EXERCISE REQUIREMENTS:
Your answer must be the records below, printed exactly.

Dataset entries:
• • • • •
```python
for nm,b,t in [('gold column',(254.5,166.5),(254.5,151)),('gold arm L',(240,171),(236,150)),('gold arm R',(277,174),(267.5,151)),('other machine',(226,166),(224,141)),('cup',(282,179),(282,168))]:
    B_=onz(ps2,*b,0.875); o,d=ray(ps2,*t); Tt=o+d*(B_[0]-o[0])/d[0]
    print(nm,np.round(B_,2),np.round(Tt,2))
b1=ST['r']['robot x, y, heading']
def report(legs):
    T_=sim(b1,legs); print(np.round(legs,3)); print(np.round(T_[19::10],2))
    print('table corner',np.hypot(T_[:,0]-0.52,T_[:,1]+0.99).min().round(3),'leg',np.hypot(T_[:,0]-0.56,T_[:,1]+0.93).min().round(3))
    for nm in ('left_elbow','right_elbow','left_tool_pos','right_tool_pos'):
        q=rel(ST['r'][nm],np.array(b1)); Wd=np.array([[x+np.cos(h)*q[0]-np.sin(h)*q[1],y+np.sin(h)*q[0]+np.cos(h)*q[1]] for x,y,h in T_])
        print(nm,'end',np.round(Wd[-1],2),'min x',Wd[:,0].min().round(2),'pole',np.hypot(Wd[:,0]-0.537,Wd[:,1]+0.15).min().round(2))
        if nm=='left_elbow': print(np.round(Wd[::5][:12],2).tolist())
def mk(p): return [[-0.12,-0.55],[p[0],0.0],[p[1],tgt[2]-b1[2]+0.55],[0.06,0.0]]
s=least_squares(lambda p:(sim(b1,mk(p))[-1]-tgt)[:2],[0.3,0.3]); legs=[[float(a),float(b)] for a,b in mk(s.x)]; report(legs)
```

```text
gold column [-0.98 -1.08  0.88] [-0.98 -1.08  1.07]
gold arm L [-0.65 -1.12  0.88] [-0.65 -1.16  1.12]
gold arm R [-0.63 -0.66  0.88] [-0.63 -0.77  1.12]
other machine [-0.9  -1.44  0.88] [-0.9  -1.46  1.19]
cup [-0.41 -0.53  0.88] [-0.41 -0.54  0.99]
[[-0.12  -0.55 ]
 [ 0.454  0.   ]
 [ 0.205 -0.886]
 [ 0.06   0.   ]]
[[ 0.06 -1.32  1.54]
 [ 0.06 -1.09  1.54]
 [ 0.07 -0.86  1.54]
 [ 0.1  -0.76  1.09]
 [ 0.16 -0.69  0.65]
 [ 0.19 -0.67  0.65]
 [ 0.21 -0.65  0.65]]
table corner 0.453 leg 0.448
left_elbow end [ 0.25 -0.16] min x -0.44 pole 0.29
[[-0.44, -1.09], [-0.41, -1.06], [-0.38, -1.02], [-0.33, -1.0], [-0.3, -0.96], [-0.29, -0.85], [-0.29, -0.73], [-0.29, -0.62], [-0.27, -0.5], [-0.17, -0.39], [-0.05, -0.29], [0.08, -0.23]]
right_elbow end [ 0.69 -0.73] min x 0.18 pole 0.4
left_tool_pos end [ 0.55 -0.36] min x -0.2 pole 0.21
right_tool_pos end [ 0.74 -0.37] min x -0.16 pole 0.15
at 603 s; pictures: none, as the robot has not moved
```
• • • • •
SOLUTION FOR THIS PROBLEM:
```python
for nm,b,t in [('gold column',(254.5,166.5),(254.5,151)),('gold arm L',(240,171),(236,150)),('gold arm R',(277,174),(267.5,151)),('other machine',(226,166),(224,141)),('cup',(282,179),(282,168))]:
    B_=onz(ps2,*b,0.875); o,d=ray(ps2,*t); Tt=o+d*(B_[0]-o[0])/d[0]
    print(nm,np.round(B_,2),np.round(Tt,2))
b1=ST['r']['robot x, y, heading']
def report(legs):
    T_=sim(b1,legs); print(np.round(legs,3)); print(np.round(T_[19::10],2))
    print('table corner',np.hypot(T_[:,0]-0.52,T_[:,1]+0.99).min().round(3),'leg',np.hypot(T_[:,0]-0.56,T_[:,1]+0.93).min().round(3))
    for nm in ('left_elbow','right_elbow','left_tool_pos','right_tool_pos'):
        q=rel(ST['r'][nm],np.array(b1)); Wd=np.array([[x+np.cos(h)*q[0]-np.sin(h)*q[1],y+np.sin(h)*q[0]+np.cos(h)*q[1]] for x,y,h in T_])
        print(nm,'end',np.round(Wd[-1],2),'min x',Wd[:,0].min().round(2),'pole',np.hypot(Wd[:,0]-0.537,Wd[:,1]+0.15).min().round(2))
        if nm=='left_elbow': print(np.round(Wd[::5][:12],2).tolist())
def mk(p): return [[-0.12,-0.55],[p[0],0.0],[p[1],tgt[2]-b1[2]+0.55],[0.06,0.0]]
s=least_squares(lambda p:(sim(b1,mk(p))[-1]-tgt)[:2],[0.3,0.3]); legs=[[float(a),float(b)] for a,b in mk(s.x)]; report(legs)
```

```text
gold column [-0.98 -1.08  0.88] [-0.98 -1.08  1.07]
gold arm L [-0.65 -1.12  0.88] [-0.65 -1.16  1.12]
gold arm R [-0.63 -0.66  0.88] [-0.63 -0.77  1.12]
other machine [-0.9  -1.44  0.88] [-0.9  -1.46  1.19]
cup [-0.41 -0.53  0.88] [-0.41 -0.54  0.99]
[[-0.12  -0.55 ]
 [ 0.454  0.   ]
 [ 0.205 -0.886]
 [ 0.06   0.   ]]
[[ 0.06 -1.32  1.54]
 [ 0.06 -1.09  1.54]
 [ 0.07 -0.86  1.54]
 [ 0.1  -0.76  1.09]
 [ 0.16 -0.69  0.65]
 [ 0.19 -0.67  0.65]
 [ 0.21 -0.65  0.65]]
table corner 0.453 leg 0.448
left_elbow end [ 0.25 -0.16] min x -0.44 pole 0.29
[[-0.44, -1.09], [-0.41, -1.06], [-0.38, -1.02], [-0.33, -1.0], [-0.3, -0.96], [-0.29, -0.85], [-0.29, -0.73], [-0.29, -0.62], [-0.27, -0.5], [-0.17, -0.39], [-0.05, -0.29], [0.08, -0.23]]
right_elbow end [ 0.69 -0.73] min x 0.18 pole 0.4
left_tool_pos end [ 0.55 -0.36] min x -0.2 pole 0.21
right_tool_pos end [ 0.74 -0.37] min x -0.16 pole 0.15
at 603 s; pictures: none, as the robot has not moved
```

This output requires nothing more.